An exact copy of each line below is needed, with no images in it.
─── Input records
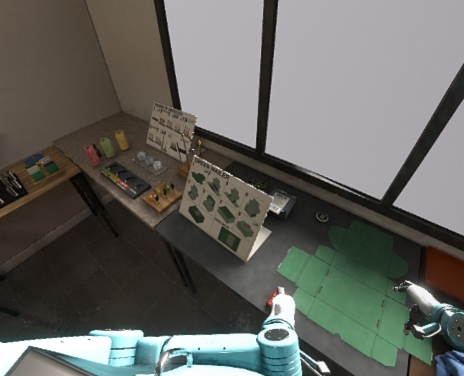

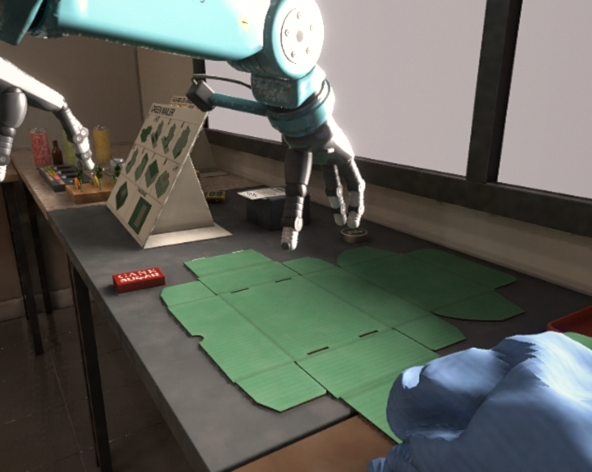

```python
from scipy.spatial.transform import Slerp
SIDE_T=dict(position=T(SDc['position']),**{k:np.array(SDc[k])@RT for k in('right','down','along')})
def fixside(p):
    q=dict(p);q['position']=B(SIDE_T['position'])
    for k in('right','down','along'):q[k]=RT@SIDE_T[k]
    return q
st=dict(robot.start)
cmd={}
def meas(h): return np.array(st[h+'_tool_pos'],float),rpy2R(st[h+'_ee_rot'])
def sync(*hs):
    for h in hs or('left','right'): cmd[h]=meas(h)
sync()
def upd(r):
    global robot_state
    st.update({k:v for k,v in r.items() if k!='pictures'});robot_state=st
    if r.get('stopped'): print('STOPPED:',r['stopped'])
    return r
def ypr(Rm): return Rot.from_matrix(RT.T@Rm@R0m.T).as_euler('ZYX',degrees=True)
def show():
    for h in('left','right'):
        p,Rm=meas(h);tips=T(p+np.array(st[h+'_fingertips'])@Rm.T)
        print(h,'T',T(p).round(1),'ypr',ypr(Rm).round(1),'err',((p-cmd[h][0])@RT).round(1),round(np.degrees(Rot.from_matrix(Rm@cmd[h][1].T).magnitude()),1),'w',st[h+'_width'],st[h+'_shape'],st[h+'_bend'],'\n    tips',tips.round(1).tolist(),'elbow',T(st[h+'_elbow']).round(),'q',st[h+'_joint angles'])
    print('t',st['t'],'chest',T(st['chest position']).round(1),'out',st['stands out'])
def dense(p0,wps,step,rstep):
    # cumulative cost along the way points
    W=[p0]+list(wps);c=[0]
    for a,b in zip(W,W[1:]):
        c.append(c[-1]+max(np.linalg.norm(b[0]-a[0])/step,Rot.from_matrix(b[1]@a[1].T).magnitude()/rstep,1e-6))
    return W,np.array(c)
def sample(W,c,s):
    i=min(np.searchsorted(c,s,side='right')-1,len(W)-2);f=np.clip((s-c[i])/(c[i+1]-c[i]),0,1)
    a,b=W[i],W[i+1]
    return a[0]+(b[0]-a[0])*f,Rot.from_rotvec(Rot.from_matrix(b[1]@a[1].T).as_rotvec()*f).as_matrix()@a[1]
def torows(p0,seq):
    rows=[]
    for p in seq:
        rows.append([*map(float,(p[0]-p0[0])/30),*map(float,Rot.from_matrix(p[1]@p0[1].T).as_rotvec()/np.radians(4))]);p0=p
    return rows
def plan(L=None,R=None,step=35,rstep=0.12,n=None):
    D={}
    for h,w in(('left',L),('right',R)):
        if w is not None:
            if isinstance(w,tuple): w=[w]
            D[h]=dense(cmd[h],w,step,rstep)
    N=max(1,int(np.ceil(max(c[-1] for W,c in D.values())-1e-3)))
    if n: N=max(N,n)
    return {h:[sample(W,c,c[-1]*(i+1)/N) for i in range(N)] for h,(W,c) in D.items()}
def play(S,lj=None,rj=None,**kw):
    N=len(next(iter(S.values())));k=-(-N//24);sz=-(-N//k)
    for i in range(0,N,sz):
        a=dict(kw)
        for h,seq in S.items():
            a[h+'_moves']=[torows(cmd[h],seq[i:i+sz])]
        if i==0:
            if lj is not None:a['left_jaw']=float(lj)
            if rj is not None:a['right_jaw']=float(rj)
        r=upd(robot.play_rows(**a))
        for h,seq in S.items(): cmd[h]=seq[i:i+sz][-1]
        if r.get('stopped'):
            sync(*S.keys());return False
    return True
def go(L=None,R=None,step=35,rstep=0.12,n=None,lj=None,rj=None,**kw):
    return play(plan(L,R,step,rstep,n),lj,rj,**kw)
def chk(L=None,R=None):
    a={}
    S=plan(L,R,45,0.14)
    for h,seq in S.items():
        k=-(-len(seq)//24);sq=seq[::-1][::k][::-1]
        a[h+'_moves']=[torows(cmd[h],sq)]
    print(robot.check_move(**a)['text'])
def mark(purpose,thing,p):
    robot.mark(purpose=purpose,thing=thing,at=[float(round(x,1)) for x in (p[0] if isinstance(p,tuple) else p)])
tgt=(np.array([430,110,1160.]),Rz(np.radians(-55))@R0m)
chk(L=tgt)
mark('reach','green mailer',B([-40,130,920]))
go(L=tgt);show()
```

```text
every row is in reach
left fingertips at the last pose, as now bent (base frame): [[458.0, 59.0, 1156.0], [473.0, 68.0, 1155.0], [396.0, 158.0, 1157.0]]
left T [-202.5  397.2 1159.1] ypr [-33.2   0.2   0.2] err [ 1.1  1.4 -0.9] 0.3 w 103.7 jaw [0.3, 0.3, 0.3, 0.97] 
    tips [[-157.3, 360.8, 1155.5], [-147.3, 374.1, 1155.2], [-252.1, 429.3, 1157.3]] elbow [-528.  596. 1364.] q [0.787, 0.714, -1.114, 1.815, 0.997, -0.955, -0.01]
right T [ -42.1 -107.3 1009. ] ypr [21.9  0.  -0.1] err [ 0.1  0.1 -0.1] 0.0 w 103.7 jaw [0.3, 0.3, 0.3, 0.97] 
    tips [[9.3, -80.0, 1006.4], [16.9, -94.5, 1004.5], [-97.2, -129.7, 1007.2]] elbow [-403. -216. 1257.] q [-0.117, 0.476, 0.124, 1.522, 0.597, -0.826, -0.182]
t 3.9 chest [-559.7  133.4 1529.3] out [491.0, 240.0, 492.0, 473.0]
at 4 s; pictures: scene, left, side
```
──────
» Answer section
```python
from scipy.spatial.transform import Slerp
SIDE_T=dict(position=T(SDc['position']),**{k:np.array(SDc[k])@RT for k in('right','down','along')})
def fixside(p):
    q=dict(p);q['position']=B(SIDE_T['position'])
    for k in('right','down','along'):q[k]=RT@SIDE_T[k]
    return q
st=dict(robot.start)
cmd={}
def meas(h): return np.array(st[h+'_tool_pos'],float),rpy2R(st[h+'_ee_rot'])
def sync(*hs):
    for h in hs or('left','right'): cmd[h]=meas(h)
sync()
def upd(r):
    global robot_state
    st.update({k:v for k,v in r.items() if k!='pictures'});robot_state=st
    if r.get('stopped'): print('STOPPED:',r['stopped'])
    return r
def ypr(Rm): return Rot.from_matrix(RT.T@Rm@R0m.T).as_euler('ZYX',degrees=True)
def show():
    for h in('left','right'):
        p,Rm=meas(h);tips=T(p+np.array(st[h+'_fingertips'])@Rm.T)
        print(h,'T',T(p).round(1),'ypr',ypr(Rm).round(1),'err',((p-cmd[h][0])@RT).round(1),round(np.degrees(Rot.from_matrix(Rm@cmd[h][1].T).magnitude()),1),'w',st[h+'_width'],st[h+'_shape'],st[h+'_bend'],'\n    tips',tips.round(1).tolist(),'elbow',T(st[h+'_elbow']).round(),'q',st[h+'_joint angles'])
    print('t',st['t'],'chest',T(st['chest position']).round(1),'out',st['stands out'])
def dense(p0,wps,step,rstep):
    # cumulative cost along the way points
    W=[p0]+list(wps);c=[0]
    for a,b in zip(W,W[1:]):
        c.append(c[-1]+max(np.linalg.norm(b[0]-a[0])/step,Rot.from_matrix(b[1]@a[1].T).magnitude()/rstep,1e-6))
    return W,np.array(c)
def sample(W,c,s):
    i=min(np.searchsorted(c,s,side='right')-1,len(W)-2);f=np.clip((s-c[i])/(c[i+1]-c[i]),0,1)
    a,b=W[i],W[i+1]
    return a[0]+(b[0]-a[0])*f,Rot.from_rotvec(Rot.from_matrix(b[1]@a[1].T).as_rotvec()*f).as_matrix()@a[1]
def torows(p0,seq):
    rows=[]
    for p in seq:
        rows.append([*map(float,(p[0]-p0[0])/30),*map(float,Rot.from_matrix(p[1]@p0[1].T).as_rotvec()/np.radians(4))]);p0=p
    return rows
def plan(L=None,R=None,step=35,rstep=0.12,n=None):
    D={}
    for h,w in(('left',L),('right',R)):
        if w is not None:
            if isinstance(w,tuple): w=[w]
            D[h]=dense(cmd[h],w,step,rstep)
    N=max(1,int(np.ceil(max(c[-1] for W,c in D.values())-1e-3)))
    if n: N=max(N,n)
    return {h:[sample(W,c,c[-1]*(i+1)/N) for i in range(N)] for h,(W,c) in D.items()}
def play(S,lj=None,rj=None,**kw):
    N=len(next(iter(S.values())));k=-(-N//24);sz=-(-N//k)
    for i in range(0,N,sz):
        a=dict(kw)
        for h,seq in S.items():
            a[h+'_moves']=[torows(cmd[h],seq[i:i+sz])]
        if i==0:
            if lj is not None:a['left_jaw']=float(lj)
            if rj is not None:a['right_jaw']=float(rj)
        r=upd(robot.play_rows(**a))
        for h,seq in S.items(): cmd[h]=seq[i:i+sz][-1]
        if r.get('stopped'):
            sync(*S.keys());return False
    return True
def go(L=None,R=None,step=35,rstep=0.12,n=None,lj=None,rj=None,**kw):
    return play(plan(L,R,step,rstep,n),lj,rj,**kw)
def chk(L=None,R=None):
    a={}
    S=plan(L,R,45,0.14)
    for h,seq in S.items():
        k=-(-len(seq)//24);sq=seq[::-1][::k][::-1]
        a[h+'_moves']=[torows(cmd[h],sq)]
    print(robot.check_move(**a)['text'])
def mark(purpose,thing,p):
    robot.mark(purpose=purpose,thing=thing,at=[float(round(x,1)) for x in (p[0] if isinstance(p,tuple) else p)])
tgt=(np.array([430,110,1160.]),Rz(np.radians(-55))@R0m)
chk(L=tgt)
mark('reach','green mailer',B([-40,130,920]))
go(L=tgt);show()
```

```text
every row is in reach
left fingertips at the last pose, as now bent (base frame): [[458.0, 59.0, 1156.0], [473.0, 68.0, 1155.0], [396.0, 158.0, 1157.0]]
left T [-202.5  397.2 1159.1] ypr [-33.2   0.2   0.2] err [ 1.1  1.4 -0.9] 0.3 w 103.7 jaw [0.3, 0.3, 0.3, 0.97] 
    tips [[-157.3, 360.8, 1155.5], [-147.3, 374.1, 1155.2], [-252.1, 429.3, 1157.3]] elbow [-528.  596. 1364.] q [0.787, 0.714, -1.114, 1.815, 0.997, -0.955, -0.01]
right T [ -42.1 -107.3 1009. ] ypr [21.9  0.  -0.1] err [ 0.1  0.1 -0.1] 0.0 w 103.7 jaw [0.3, 0.3, 0.3, 0.97] 
    tips [[9.3, -80.0, 1006.4], [16.9, -94.5, 1004.5], [-97.2, -129.7, 1007.2]] elbow [-403. -216. 1257.] q [-0.117, 0.476, 0.124, 1.522, 0.597, -0.826, -0.182]
t 3.9 chest [-559.7  133.4 1529.3] out [491.0, 240.0, 492.0, 473.0]
at 4 s; pictures: scene, left, side
```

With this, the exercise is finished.